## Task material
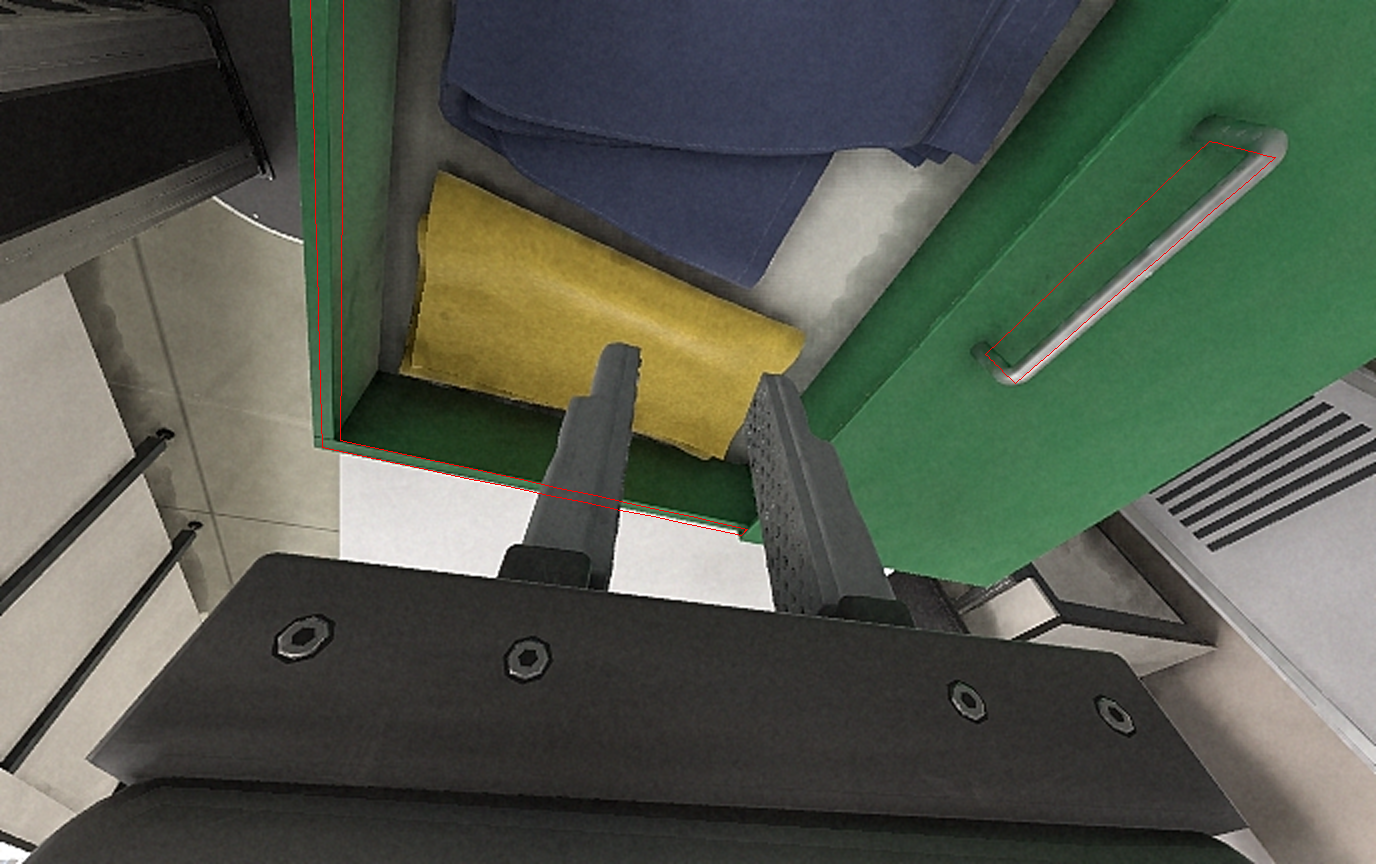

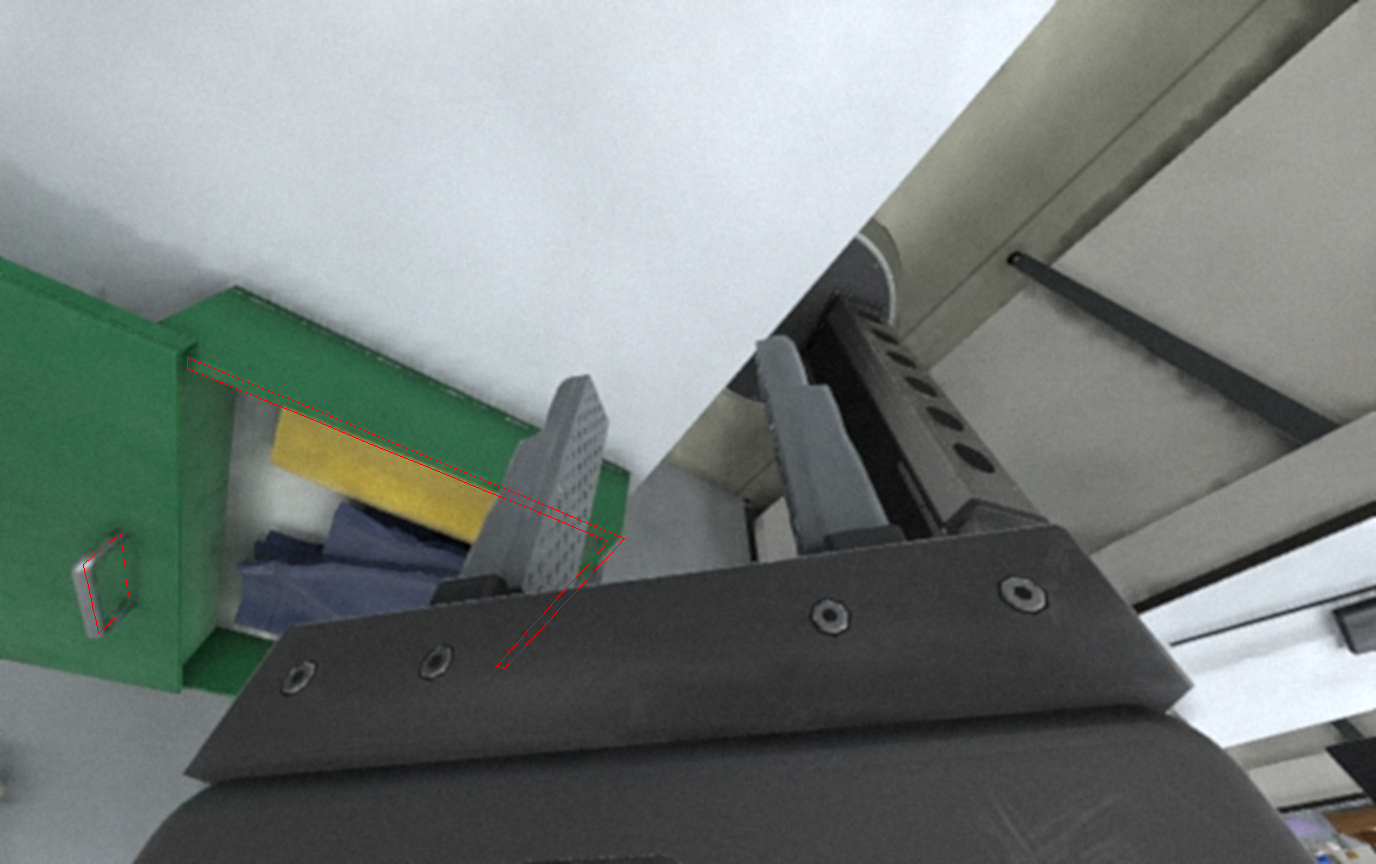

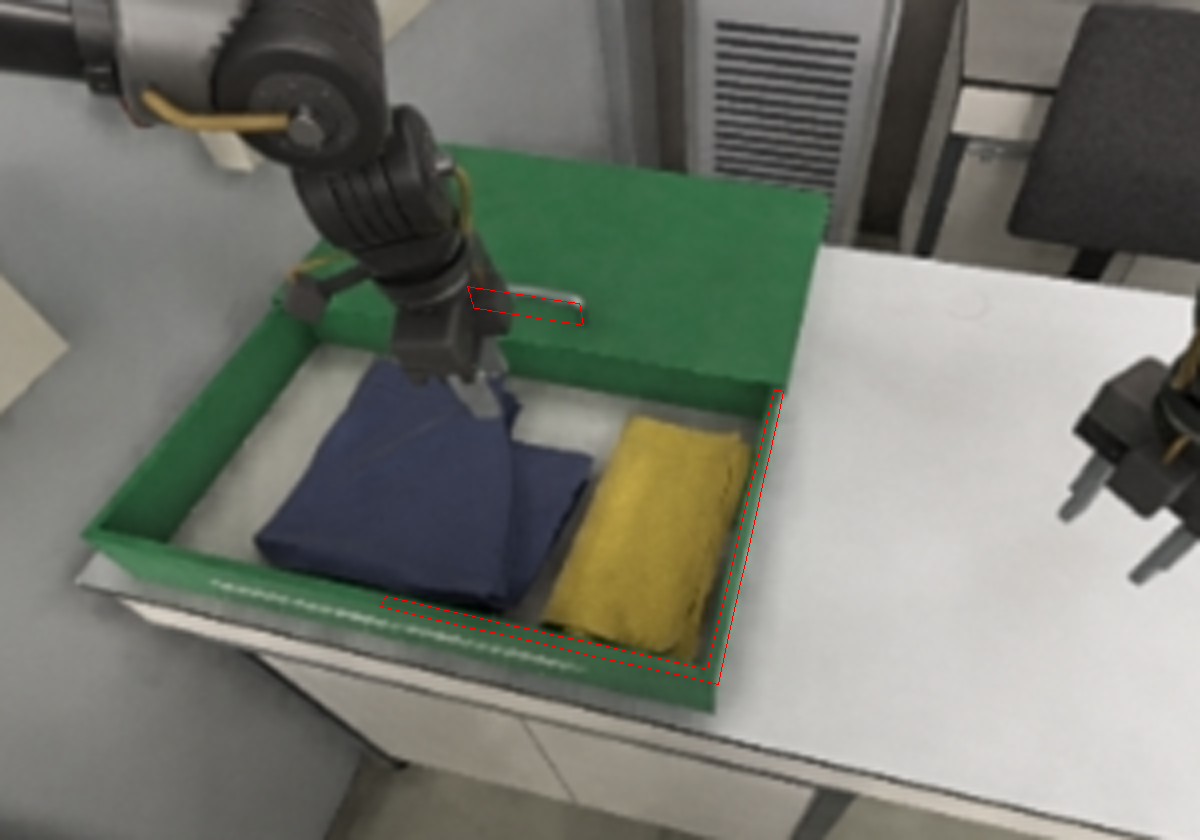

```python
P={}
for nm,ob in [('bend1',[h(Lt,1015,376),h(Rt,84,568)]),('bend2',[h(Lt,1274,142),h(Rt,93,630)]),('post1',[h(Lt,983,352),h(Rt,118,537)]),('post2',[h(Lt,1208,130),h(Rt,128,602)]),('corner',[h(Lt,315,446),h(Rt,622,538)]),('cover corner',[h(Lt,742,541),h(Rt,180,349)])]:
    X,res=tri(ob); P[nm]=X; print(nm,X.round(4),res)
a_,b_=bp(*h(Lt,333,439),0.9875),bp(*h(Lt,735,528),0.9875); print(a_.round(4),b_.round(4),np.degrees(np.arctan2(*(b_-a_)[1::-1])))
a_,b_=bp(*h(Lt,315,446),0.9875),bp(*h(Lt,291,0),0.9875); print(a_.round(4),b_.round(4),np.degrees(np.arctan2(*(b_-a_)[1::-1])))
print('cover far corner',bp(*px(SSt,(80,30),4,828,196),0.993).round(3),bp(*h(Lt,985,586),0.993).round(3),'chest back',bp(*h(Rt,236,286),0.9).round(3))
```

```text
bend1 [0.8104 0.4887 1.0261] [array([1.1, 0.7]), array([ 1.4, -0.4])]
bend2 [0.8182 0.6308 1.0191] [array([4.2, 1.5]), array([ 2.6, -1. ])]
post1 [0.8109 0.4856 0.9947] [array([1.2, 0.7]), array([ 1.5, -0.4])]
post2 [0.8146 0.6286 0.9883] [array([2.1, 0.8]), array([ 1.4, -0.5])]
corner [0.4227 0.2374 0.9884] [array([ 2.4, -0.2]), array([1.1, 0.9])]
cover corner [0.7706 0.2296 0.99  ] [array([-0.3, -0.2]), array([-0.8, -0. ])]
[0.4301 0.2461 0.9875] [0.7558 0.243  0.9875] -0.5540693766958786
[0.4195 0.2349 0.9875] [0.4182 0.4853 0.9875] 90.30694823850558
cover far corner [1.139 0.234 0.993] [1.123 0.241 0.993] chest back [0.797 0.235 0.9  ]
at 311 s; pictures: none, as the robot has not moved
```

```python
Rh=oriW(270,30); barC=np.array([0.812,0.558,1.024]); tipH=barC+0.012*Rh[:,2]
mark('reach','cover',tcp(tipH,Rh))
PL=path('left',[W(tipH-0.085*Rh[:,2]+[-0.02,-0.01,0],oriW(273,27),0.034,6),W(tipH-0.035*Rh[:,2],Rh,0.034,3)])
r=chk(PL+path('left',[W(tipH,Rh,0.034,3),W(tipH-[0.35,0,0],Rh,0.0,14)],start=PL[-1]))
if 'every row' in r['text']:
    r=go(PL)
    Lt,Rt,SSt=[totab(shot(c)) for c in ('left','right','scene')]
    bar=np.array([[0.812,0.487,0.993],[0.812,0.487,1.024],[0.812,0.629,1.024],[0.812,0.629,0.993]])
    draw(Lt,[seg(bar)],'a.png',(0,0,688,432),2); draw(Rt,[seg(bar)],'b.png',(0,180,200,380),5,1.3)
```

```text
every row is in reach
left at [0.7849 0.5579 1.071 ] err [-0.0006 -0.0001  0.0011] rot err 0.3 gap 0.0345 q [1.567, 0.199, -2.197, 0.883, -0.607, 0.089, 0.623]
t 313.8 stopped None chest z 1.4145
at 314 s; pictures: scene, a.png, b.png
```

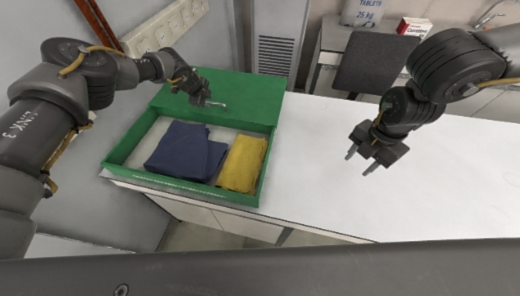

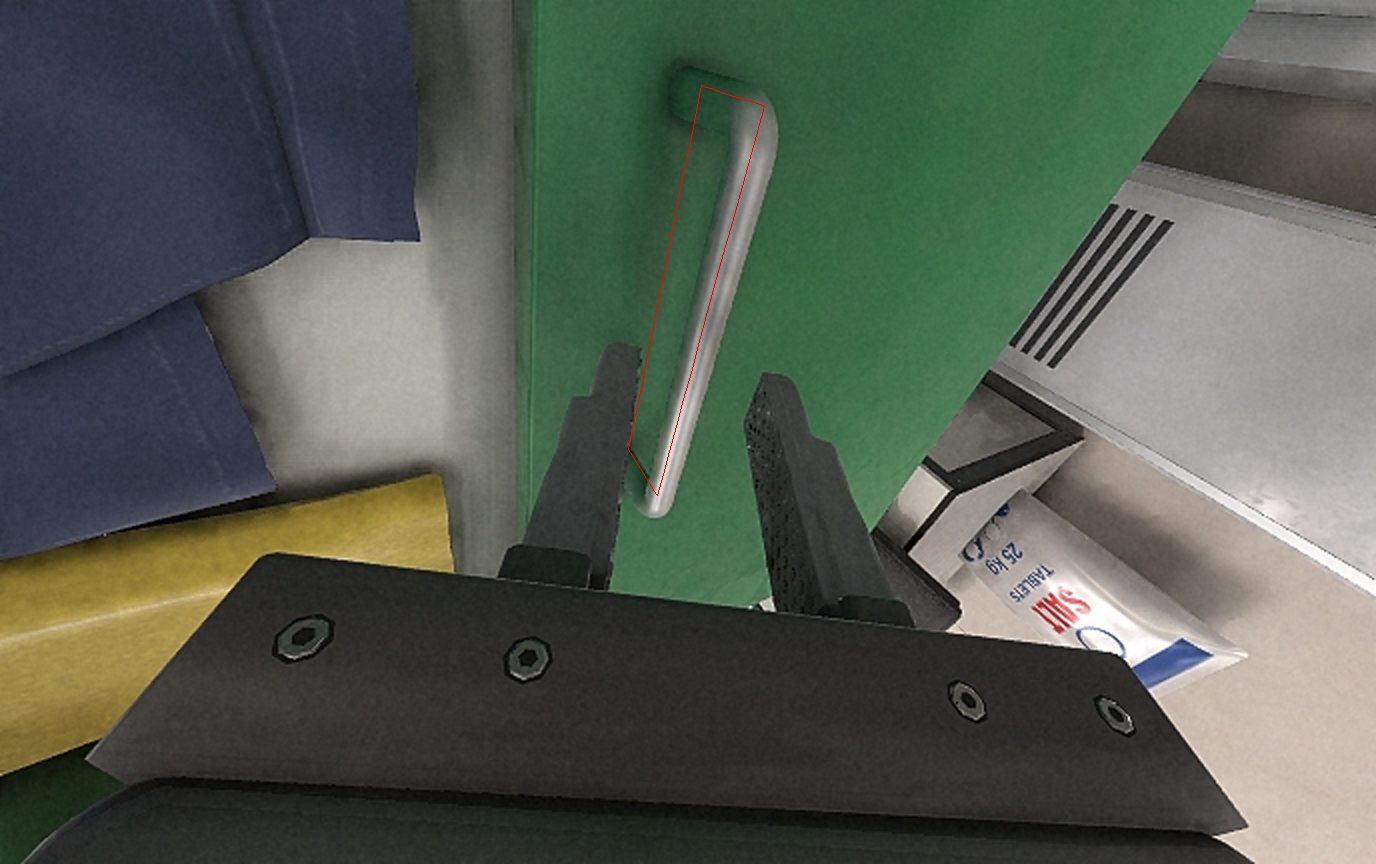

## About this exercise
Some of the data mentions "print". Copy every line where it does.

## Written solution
    X,res=tri(ob); P[nm]=X; print(nm,X.round(4),res)
a_,b_=bp(*h(Lt,333,439),0.9875),bp(*h(Lt,735,528),0.9875); print(a_.round(4),b_.round(4),np.degrees(np.arctan2(*(b_-a_)[1::-1])))
a_,b_=bp(*h(Lt,315,446),0.9875),bp(*h(Lt,291,0),0.9875); print(a_.round(4),b_.round(4),np.degrees(np.arctan2(*(b_-a_)[1::-1])))
print('cover far corner',bp(*px(SSt,(80,30),4,828,196),0.993).round(3),bp(*h(Lt,985,586),0.993).round(3),'chest back',bp(*h(Rt,236,286),0.9).round(3))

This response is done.